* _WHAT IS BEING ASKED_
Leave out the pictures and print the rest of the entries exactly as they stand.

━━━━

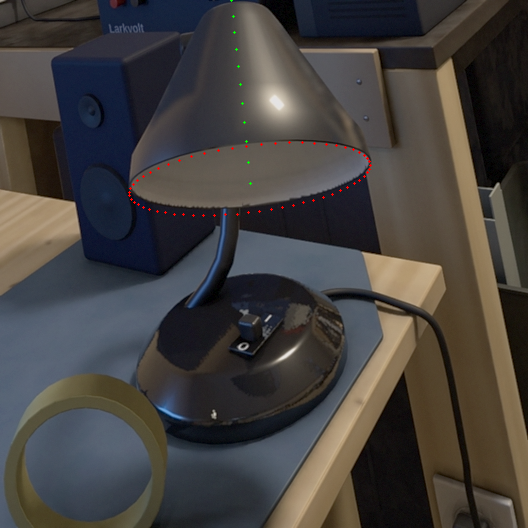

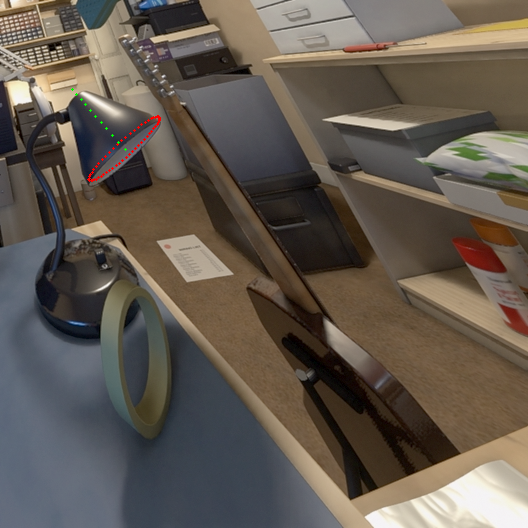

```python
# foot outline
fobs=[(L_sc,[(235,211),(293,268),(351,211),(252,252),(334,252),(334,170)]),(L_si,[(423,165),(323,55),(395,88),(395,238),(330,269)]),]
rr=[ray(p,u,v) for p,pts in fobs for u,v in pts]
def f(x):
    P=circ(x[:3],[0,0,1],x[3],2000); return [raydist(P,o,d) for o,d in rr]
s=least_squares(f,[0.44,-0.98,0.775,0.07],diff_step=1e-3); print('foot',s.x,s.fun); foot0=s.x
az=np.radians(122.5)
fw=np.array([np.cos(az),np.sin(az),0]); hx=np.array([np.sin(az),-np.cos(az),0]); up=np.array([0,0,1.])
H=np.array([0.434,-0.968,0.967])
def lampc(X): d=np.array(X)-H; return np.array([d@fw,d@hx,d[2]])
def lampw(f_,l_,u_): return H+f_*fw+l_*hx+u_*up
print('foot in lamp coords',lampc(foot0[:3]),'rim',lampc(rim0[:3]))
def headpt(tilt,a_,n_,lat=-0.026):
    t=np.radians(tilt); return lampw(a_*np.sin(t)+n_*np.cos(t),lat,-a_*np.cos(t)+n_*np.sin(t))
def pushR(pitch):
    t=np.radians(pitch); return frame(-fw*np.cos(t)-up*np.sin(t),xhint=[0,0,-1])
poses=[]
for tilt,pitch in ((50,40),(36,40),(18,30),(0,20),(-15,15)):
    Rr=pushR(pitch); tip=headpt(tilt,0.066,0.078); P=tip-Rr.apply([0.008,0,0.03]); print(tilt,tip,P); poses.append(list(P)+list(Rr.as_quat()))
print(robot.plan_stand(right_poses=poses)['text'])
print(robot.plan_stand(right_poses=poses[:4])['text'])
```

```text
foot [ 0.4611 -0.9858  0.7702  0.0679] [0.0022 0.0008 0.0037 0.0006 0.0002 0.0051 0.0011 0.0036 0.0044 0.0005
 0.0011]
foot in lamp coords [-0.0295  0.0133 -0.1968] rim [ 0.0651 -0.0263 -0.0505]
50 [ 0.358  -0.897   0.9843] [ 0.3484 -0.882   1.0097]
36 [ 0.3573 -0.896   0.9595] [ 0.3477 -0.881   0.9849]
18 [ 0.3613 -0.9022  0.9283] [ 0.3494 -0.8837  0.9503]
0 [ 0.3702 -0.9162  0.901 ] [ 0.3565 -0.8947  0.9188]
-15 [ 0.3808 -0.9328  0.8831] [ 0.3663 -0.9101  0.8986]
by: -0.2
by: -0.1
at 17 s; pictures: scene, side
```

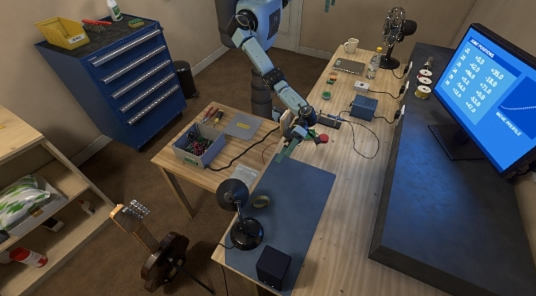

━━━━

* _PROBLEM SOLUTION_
```python
# foot outline
fobs=[(L_sc,[(235,211),(293,268),(351,211),(252,252),(334,252),(334,170)]),(L_si,[(423,165),(323,55),(395,88),(395,238),(330,269)]),]
rr=[ray(p,u,v) for p,pts in fobs for u,v in pts]
def f(x):
    P=circ(x[:3],[0,0,1],x[3],2000); return [raydist(P,o,d) for o,d in rr]
s=least_squares(f,[0.44,-0.98,0.775,0.07],diff_step=1e-3); print('foot',s.x,s.fun); foot0=s.x
az=np.radians(122.5)
fw=np.array([np.cos(az),np.sin(az),0]); hx=np.array([np.sin(az),-np.cos(az),0]); up=np.array([0,0,1.])
H=np.array([0.434,-0.968,0.967])
def lampc(X): d=np.array(X)-H; return np.array([d@fw,d@hx,d[2]])
def lampw(f_,l_,u_): return H+f_*fw+l_*hx+u_*up
print('foot in lamp coords',lampc(foot0[:3]),'rim',lampc(rim0[:3]))
def headpt(tilt,a_,n_,lat=-0.026):
    t=np.radians(tilt); return lampw(a_*np.sin(t)+n_*np.cos(t),lat,-a_*np.cos(t)+n_*np.sin(t))
def pushR(pitch):
    t=np.radians(pitch); return frame(-fw*np.cos(t)-up*np.sin(t),xhint=[0,0,-1])
poses=[]
for tilt,pitch in ((50,40),(36,40),(18,30),(0,20),(-15,15)):
    Rr=pushR(pitch); tip=headpt(tilt,0.066,0.078); P=tip-Rr.apply([0.008,0,0.03]); print(tilt,tip,P); poses.append(list(P)+list(Rr.as_quat()))
print(robot.plan_stand(right_poses=poses)['text'])
print(robot.plan_stand(right_poses=poses[:4])['text'])
```

```text
foot [ 0.4611 -0.9858  0.7702  0.0679] [0.0022 0.0008 0.0037 0.0006 0.0002 0.0051 0.0011 0.0036 0.0044 0.0005
 0.0011]
foot in lamp coords [-0.0295  0.0133 -0.1968] rim [ 0.0651 -0.0263 -0.0505]
50 [ 0.358  -0.897   0.9843] [ 0.3484 -0.882   1.0097]
36 [ 0.3573 -0.896   0.9595] [ 0.3477 -0.881   0.9849]
18 [ 0.3613 -0.9022  0.9283] [ 0.3494 -0.8837  0.9503]
0 [ 0.3702 -0.9162  0.901 ] [ 0.3565 -0.8947  0.9188]
-15 [ 0.3808 -0.9328  0.8831] [ 0.3663 -0.9101  0.8986]
by: -0.2
by: -0.1
at 17 s; pictures: scene, side
```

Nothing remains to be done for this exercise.